Les droits de l’homme, tonneau des Danaïdes

par Henri Diacono
vendredi 9 mai 2008

Les droits de l’homme ? Des cris et des écrits, des défilés et des calicots, des pétitions, des positions, fermes de préférence, des paniers fourre-tout dans lesquels on jette n’importe quoi, une fureur de vengeance, des exutoires de la rancœur saupoudrée de racisme, des règlements de comptes, des insultes et des combats menés les yeux bandés, des contrevérités pour ne pas dire des mensonges, des croisades inutiles, souvent grotesques, et des appels rageurs, donc inconscients, à la colère ou au « coup de poing » !

C’est fou ce que la France (pays où ne sont pas nés les droits de l’homme) comme d’autres nations qui n’ont de démocratique (terme tellement galvaudé à l’heure de la mondialisation) que l’apparence, aiment à discourir, papoter et ferrailler sur le sujet… avant de s’en aller, repues et soulagées, dormir sur leurs deux oreilles. D’autant plus paisiblement que se croyant revêtues de pureté, leurs vociférations sont toujours destinées à d’autres qu’elles, surtout lorsque celles-ci ne leur ressemblent en rien.

Je ne connais pas dans leur intégralité les droits de l’homme tout comme j’ignore quelques-uns des Dix Commandements du Buisson Ardent, mais je sais aujourd’hui, au crépuscule d’une longue vie et à croire ce qu’on m’en a dit ou ce que j’ai vécu, qu’ils sont destinés, en gros, à combattre la servilité individuelle tout en sublimant la dignité humaine.

Alors là bonjour le Tonneau des Danaïdes.

A tous ceux qui, hier comme aujourd’hui, quelquefois prisonniers de manipulations, ont déblatéré, pêle-mêle et sans aucun discernement, sur la Russie de Poutine, la Chine en encensant le Tibet, la Birmanie, Cuba, l’Iran, l’Arabie saoudite, le Tchad, la Colombie, la Libye, la Tunisie, le Maroc et d’autres encore, je leur dis volontiers qu’ils ont la mémoire courte et le regard oblique.

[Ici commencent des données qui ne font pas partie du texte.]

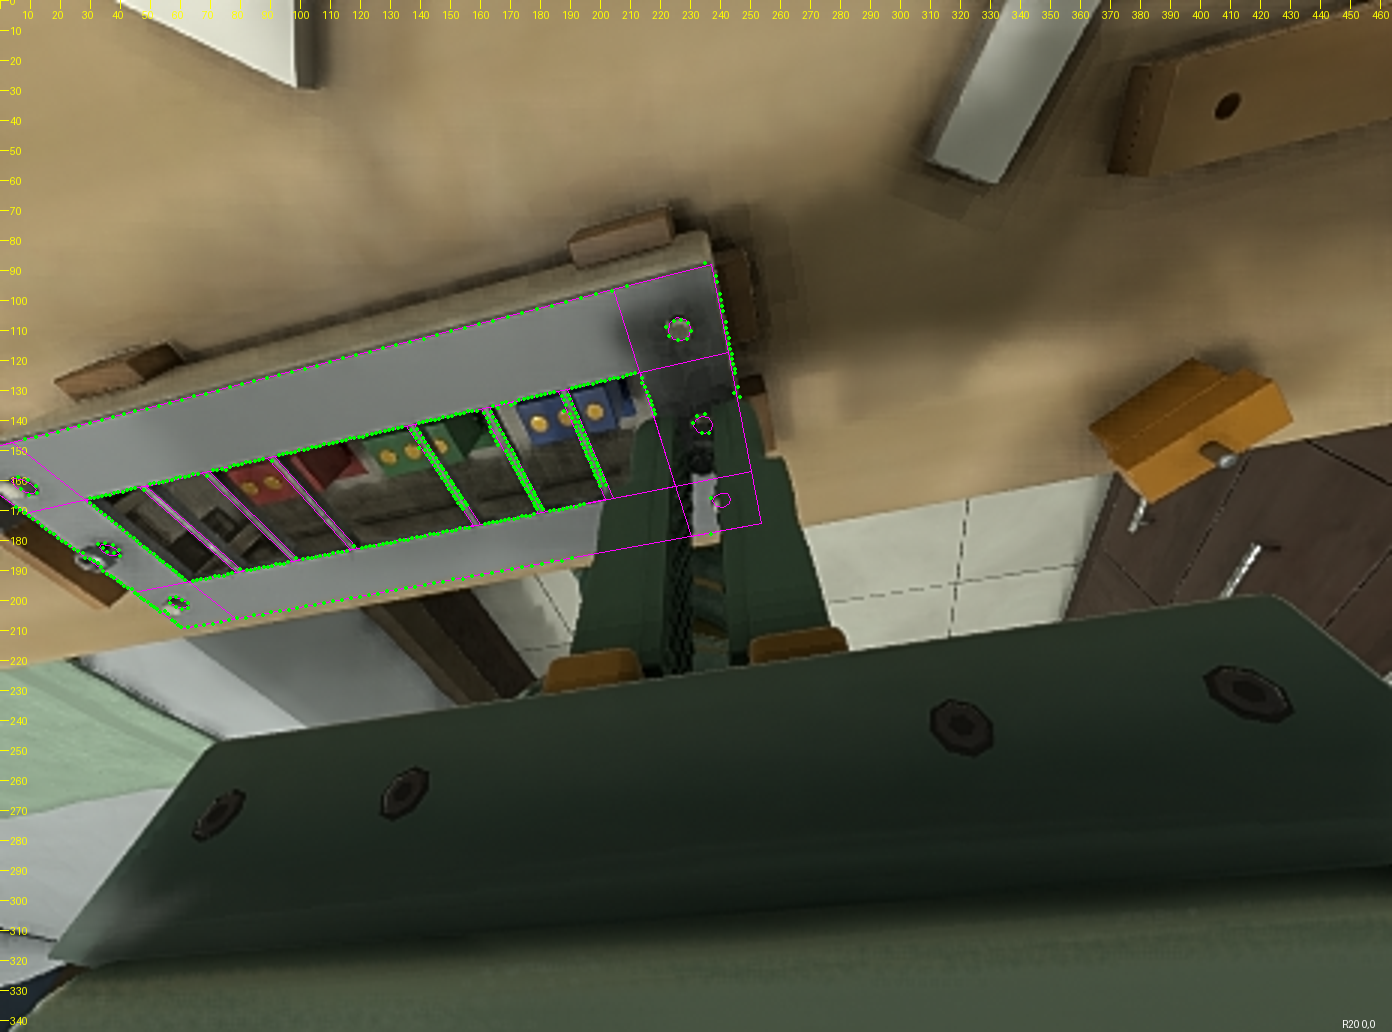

Ont-ils mis au pilori ceux qui ont laissé se perpétrer les massacres du Rwanda ? Il s’agissait, paraît-il, de soldats français. Ont-ils crié et manifesté pour dénoncer le Guantanamo de Bush, ou bien les cadavres palestiniens et, moins nombreux, ceux des Israéliens ? Ont-ils gueulé contre les exactions ethniques des Balkans, d’Irak et d’Afrique ? Et le Darfour, et les élucubrations coupables de l’Arche de Zoé ? Je vais même plus loin, au risque de me faire couvrir de remarques acides ou d’insultes : la Shoah.

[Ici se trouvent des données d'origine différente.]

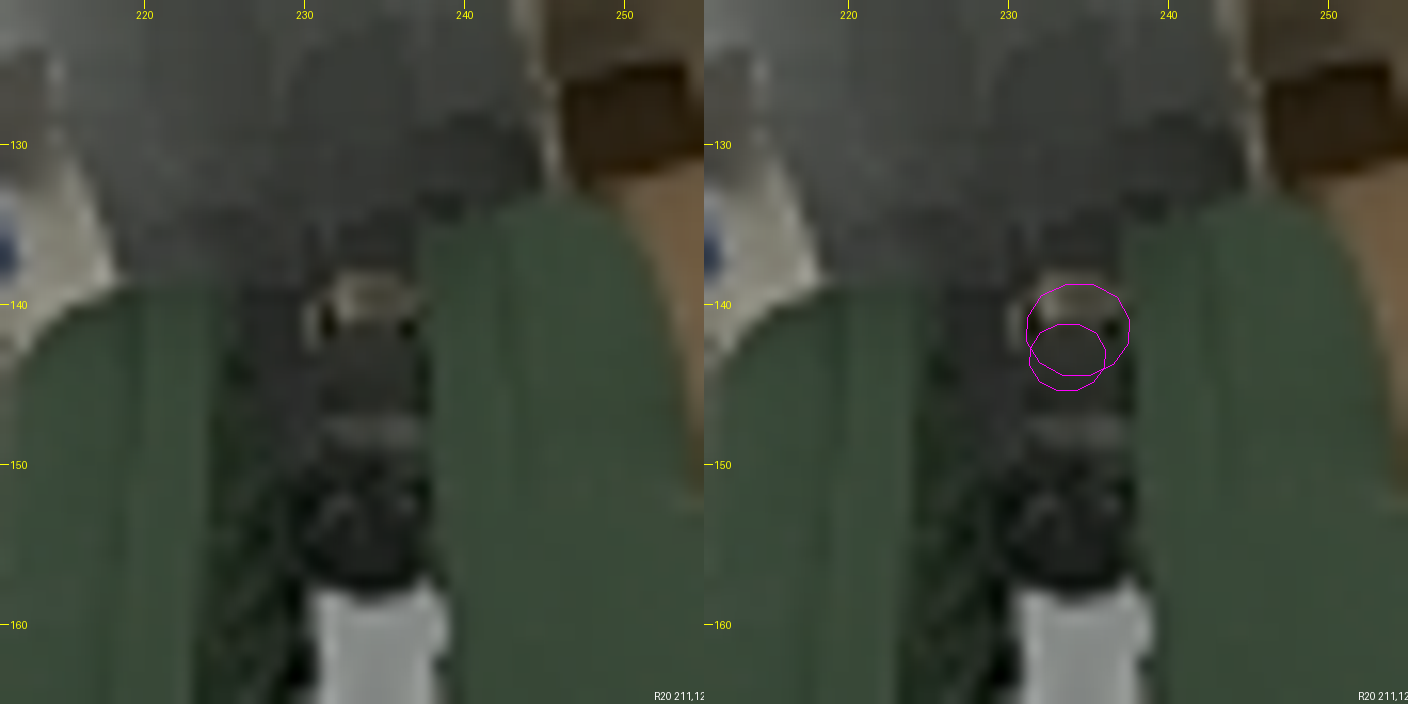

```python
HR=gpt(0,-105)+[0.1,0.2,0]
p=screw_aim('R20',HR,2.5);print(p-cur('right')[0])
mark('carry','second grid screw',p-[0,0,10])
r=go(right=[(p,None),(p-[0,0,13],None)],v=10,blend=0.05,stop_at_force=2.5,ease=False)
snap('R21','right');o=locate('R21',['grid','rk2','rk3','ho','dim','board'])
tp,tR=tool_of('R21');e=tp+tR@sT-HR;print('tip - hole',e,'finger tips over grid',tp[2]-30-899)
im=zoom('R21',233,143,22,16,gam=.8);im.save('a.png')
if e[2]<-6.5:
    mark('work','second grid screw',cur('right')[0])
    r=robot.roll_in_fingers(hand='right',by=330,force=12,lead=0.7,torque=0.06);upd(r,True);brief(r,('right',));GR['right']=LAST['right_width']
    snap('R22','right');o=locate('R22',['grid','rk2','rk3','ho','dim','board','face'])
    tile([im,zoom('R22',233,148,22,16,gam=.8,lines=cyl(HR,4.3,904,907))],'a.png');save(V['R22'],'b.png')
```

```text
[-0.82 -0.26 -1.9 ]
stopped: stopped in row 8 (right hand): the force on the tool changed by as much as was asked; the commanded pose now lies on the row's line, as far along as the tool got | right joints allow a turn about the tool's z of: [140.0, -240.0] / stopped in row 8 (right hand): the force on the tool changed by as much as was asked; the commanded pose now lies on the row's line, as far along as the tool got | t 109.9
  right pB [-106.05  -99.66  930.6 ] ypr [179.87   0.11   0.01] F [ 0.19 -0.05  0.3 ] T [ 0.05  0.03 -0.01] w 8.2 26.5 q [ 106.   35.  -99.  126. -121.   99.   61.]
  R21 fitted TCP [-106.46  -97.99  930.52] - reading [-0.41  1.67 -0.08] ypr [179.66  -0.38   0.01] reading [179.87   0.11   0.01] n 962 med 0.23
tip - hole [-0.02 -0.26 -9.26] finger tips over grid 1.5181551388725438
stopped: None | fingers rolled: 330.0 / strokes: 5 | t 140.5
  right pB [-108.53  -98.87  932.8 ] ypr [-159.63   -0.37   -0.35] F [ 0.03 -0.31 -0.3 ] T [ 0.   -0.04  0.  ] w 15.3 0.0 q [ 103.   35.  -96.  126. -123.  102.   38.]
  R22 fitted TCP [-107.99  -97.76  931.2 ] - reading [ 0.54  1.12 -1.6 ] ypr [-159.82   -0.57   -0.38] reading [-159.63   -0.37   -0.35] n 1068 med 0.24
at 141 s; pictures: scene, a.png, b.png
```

Oui la Shoah ! Cette monstrueuse élimination « industrielle » de près d’une dizaine de millions d’innocents, tziganes et autres que juifs compris, dont la planète entière portera à jamais l’empreinte et à laquelle on pourrait ajouter les plaies laissées par les bombes atomiques « made in US » d’Hiroshima et Nagasaki. Je me suis souvent posé sur ce sujet dantesque, une question qui n’a cessé de me faire souffrir. Comment, au cours de cette maléfique Seconde Guerre mondiale, les armées dites de la liberté et pourquoi pas des « droits de l’homme », ont-elles fermé les yeux sur cette infamie qu’elles ne pouvaient ignorer ? Essayez de me soulager car, en effet, je ne peux admettre que les Anglais, Français, Américains, Russes et leur formidable armada, avec notamment leurs fameux services de renseignements, aient laissé faire.

Je ne connais pas le dessous des cartes de l’époque, mais je sais que les camps de concentration « en exercice » ont échappé aux bombardements aériens et qu’aucun train de la mort n’a été saboté par les soldats de l’ombre.

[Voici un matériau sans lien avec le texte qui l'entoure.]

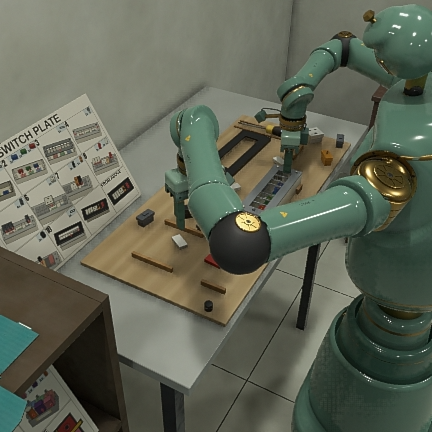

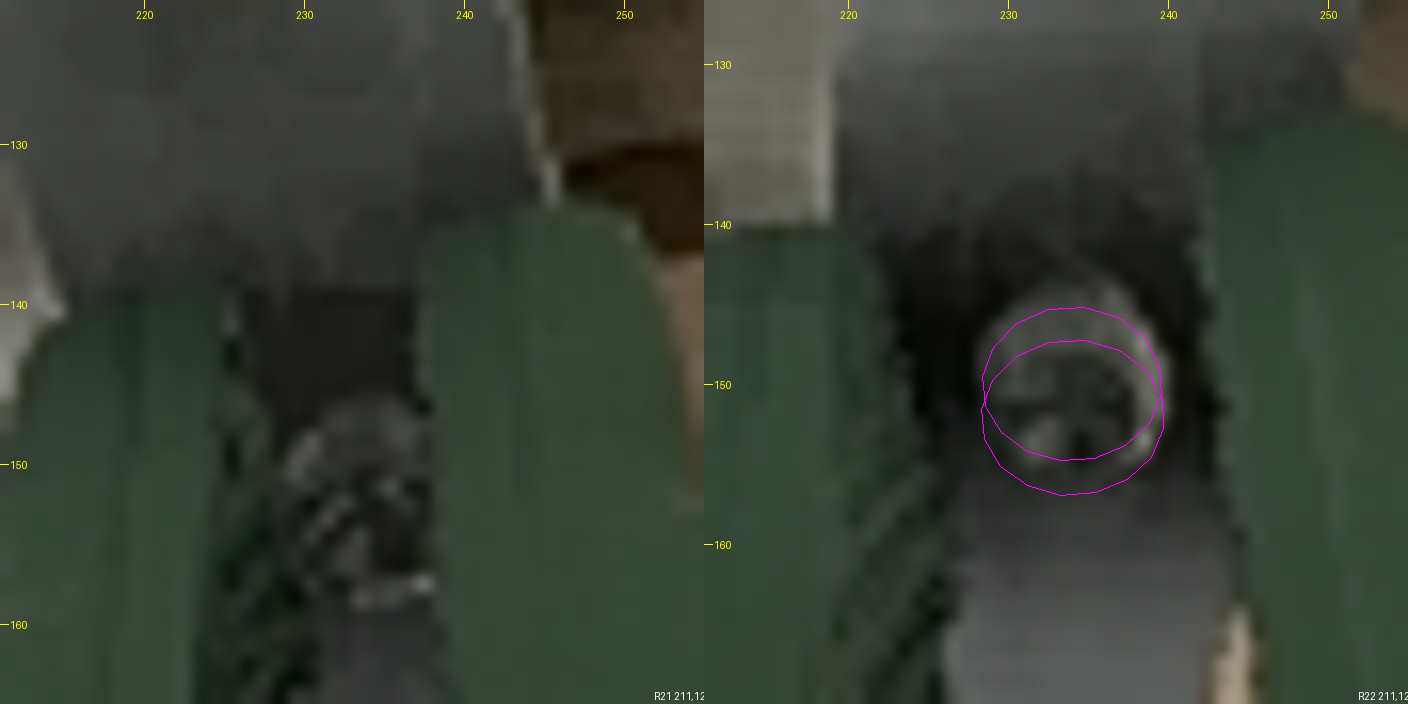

La réponse m’effraie, car elle suppose une complicité démoniaque.

A tous ceux qui croient dans le respect des droits de l’homme et combattent par la parole, ou même les armes, les hommes de pouvoir qui bafouent ces droits, je dis qu’en cas de victoire justifiée, ils auront à combattre de nouveau. Car, face à eux, ils auront dans la plupart des cas, des dirigeants, quelquefois venus de leurs propres rangs, qui oublieront la dignité humaine la plus élémentaire. Uniquement par soif du pouvoir, démocratique ou pas. L’homme est ainsi fait. Le plus vil des prédateurs que la Terre ait enfanté lorsque le destin ou sa propre volonté ont mis entre ses mains la puissance des armes ou des votes.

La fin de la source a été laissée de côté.